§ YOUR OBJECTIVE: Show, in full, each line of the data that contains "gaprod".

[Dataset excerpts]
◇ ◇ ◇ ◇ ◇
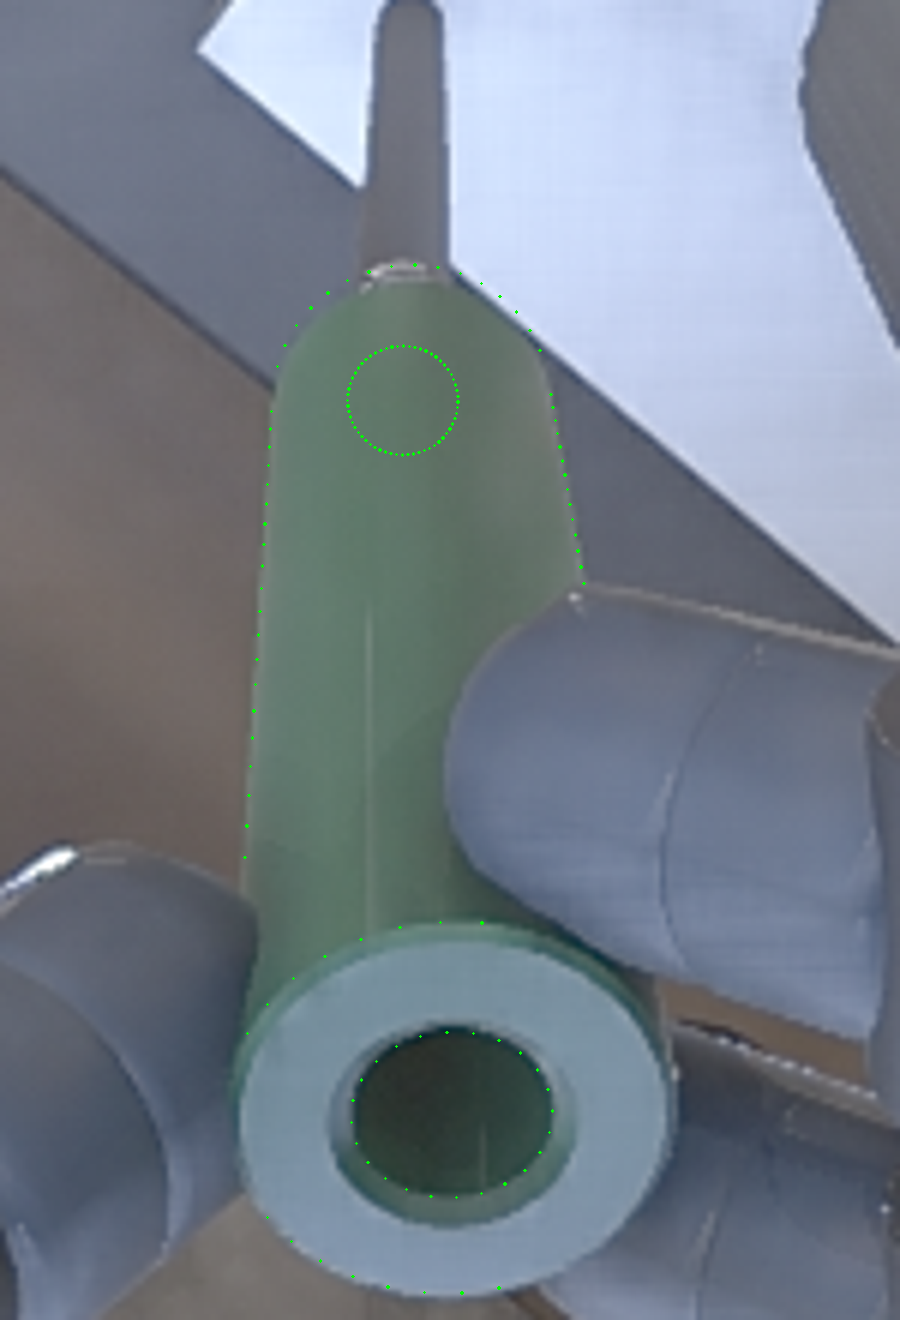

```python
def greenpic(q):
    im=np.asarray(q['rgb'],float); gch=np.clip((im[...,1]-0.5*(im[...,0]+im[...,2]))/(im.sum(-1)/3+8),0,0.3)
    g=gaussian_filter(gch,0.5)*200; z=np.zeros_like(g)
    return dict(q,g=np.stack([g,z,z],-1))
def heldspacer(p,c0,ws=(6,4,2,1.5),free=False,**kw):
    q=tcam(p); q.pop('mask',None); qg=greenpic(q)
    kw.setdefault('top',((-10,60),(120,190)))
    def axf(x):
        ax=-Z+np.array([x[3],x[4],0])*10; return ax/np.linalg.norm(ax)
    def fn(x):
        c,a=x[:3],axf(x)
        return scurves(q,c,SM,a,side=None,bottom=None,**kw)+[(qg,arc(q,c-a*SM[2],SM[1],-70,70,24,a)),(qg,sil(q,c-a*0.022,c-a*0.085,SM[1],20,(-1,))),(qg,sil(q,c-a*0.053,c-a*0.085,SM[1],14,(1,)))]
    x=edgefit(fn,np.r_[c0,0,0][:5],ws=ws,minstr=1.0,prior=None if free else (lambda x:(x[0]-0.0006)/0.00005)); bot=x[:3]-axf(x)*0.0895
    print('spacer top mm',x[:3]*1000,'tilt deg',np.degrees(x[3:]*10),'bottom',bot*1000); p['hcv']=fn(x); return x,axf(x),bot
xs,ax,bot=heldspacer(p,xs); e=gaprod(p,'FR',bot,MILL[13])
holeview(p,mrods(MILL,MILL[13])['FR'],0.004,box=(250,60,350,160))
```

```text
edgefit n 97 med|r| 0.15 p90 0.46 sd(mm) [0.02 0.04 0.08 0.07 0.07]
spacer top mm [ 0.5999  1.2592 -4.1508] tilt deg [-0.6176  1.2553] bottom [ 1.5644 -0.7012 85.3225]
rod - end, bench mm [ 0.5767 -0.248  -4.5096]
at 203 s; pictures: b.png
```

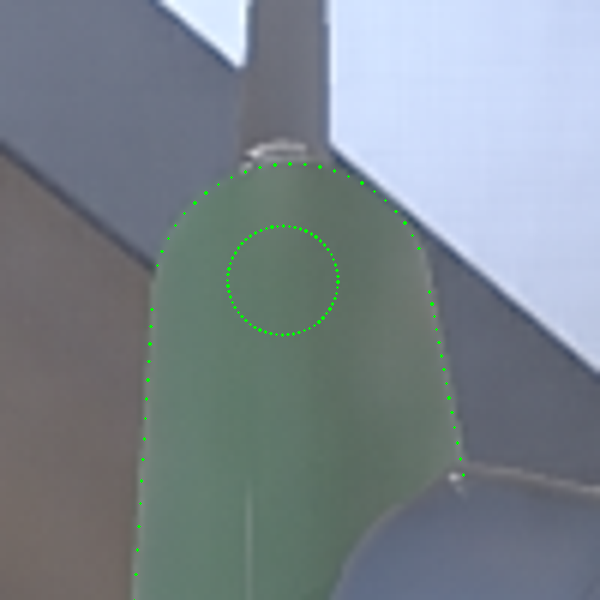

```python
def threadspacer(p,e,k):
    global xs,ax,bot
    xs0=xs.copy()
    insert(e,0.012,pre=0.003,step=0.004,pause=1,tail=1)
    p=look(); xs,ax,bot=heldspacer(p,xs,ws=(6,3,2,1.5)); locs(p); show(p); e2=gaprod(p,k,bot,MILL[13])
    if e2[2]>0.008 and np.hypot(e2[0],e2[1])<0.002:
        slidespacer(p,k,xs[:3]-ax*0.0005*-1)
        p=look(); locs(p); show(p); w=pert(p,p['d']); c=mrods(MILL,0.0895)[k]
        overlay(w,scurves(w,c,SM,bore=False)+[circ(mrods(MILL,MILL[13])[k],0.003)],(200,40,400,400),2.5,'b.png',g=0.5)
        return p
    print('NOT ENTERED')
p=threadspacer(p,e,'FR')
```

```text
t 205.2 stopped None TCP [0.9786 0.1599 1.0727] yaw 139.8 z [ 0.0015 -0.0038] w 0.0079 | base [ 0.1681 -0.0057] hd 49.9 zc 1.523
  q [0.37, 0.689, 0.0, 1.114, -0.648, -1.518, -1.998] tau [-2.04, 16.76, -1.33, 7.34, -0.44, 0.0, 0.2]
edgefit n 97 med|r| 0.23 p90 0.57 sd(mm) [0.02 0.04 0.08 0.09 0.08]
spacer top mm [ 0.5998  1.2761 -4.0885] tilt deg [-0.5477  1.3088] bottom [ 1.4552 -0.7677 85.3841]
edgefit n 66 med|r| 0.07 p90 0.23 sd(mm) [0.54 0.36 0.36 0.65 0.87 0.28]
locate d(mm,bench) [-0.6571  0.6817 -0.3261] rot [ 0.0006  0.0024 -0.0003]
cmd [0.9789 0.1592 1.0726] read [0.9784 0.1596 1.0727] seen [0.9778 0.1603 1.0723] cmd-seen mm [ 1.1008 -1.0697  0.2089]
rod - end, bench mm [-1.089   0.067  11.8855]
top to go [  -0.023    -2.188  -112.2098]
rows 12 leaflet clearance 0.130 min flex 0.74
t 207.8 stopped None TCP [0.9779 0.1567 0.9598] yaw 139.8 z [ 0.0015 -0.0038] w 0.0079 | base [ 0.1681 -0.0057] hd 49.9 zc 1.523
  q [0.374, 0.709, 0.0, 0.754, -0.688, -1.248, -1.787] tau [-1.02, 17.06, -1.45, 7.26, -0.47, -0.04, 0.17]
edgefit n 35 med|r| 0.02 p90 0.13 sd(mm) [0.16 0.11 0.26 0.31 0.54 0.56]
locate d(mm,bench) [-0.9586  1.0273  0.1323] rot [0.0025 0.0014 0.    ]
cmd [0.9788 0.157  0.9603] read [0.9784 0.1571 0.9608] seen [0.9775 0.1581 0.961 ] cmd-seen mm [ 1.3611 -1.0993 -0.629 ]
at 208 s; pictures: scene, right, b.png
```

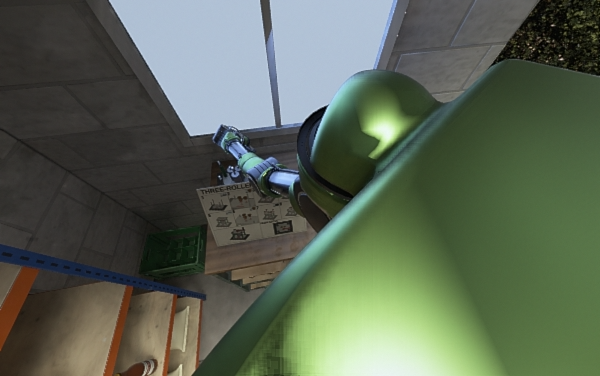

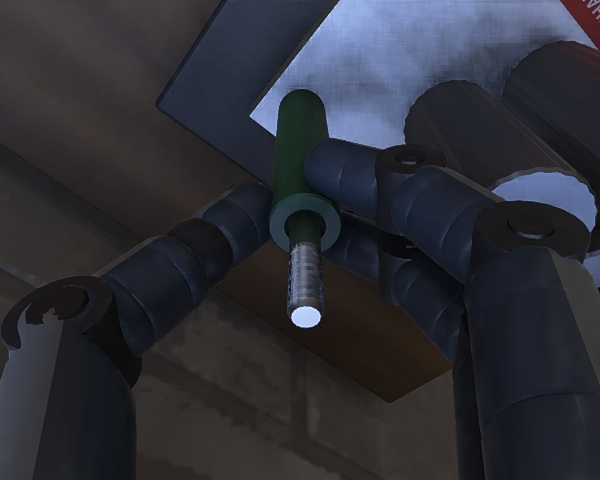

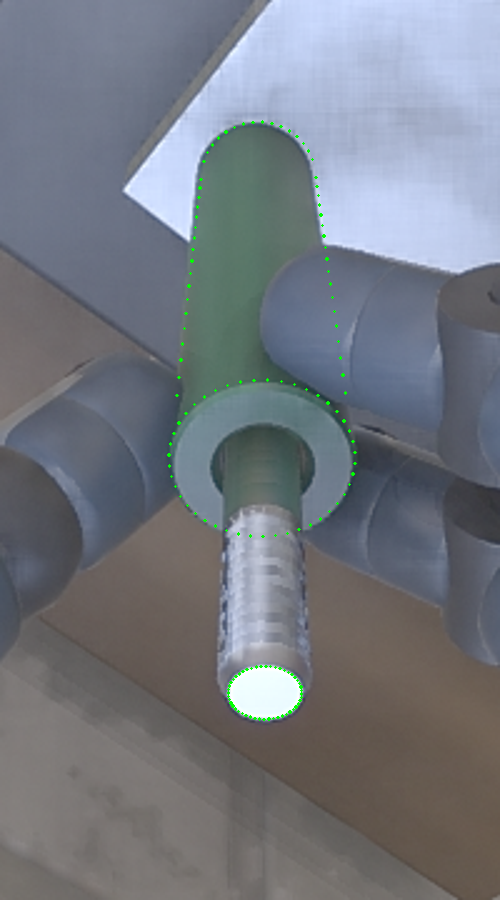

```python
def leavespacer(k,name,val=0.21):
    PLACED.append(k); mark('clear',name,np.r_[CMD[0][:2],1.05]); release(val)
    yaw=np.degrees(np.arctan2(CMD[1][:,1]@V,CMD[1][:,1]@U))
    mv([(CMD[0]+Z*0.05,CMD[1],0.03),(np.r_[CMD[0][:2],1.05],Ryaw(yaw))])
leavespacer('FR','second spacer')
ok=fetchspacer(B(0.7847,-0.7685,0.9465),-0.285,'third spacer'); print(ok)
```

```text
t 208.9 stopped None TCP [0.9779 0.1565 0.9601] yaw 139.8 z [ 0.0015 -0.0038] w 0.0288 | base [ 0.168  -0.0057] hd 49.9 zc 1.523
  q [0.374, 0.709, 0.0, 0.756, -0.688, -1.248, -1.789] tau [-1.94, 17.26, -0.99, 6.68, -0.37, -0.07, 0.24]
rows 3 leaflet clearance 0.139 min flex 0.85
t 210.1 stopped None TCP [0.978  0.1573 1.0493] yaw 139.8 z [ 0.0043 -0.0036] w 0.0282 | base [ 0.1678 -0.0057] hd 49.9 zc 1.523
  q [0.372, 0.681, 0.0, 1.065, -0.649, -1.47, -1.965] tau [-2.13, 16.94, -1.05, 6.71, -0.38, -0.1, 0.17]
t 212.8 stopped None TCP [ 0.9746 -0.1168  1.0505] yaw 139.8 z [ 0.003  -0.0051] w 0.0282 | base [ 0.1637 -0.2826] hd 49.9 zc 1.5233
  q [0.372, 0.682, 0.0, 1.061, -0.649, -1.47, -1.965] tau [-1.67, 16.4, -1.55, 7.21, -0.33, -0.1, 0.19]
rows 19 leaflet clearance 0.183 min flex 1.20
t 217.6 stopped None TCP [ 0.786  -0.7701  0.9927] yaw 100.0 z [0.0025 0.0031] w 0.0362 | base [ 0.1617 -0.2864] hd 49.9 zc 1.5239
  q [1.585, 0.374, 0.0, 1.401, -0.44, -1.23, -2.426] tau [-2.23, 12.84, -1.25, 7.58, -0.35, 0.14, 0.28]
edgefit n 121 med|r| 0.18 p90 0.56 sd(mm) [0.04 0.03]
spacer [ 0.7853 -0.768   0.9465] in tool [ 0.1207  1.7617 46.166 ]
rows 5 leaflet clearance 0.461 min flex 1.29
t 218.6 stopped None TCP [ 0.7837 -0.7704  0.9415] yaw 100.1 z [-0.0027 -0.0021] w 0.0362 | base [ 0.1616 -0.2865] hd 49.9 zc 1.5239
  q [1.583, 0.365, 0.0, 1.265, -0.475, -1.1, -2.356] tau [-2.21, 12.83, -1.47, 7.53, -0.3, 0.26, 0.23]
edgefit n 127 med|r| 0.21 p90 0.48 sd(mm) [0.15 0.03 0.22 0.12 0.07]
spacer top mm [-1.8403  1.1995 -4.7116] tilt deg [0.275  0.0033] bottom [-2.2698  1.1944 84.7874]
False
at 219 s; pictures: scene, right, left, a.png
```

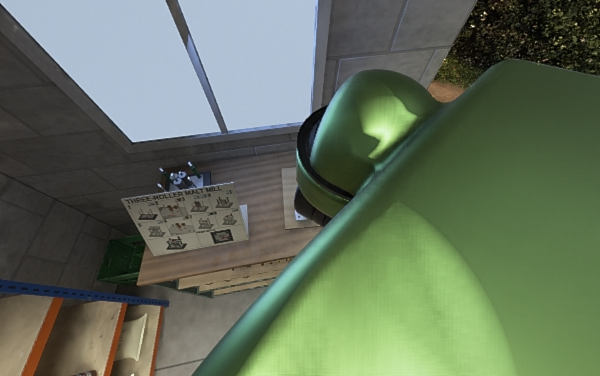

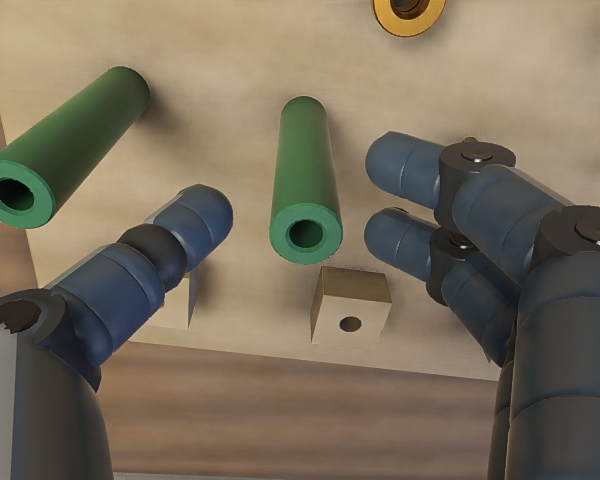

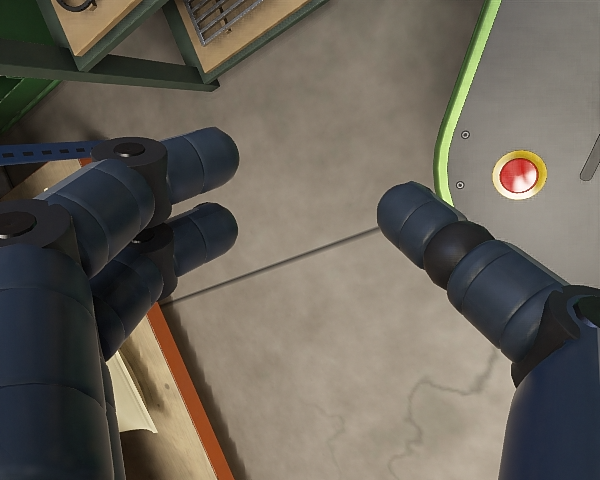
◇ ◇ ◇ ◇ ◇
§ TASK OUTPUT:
xs,ax,bot=heldspacer(p,xs); e=gaprod(p,'FR',bot,MILL[13])
    p=look(); xs,ax,bot=heldspacer(p,xs,ws=(6,3,2,1.5)); locs(p); show(p); e2=gaprod(p,k,bot,MILL[13])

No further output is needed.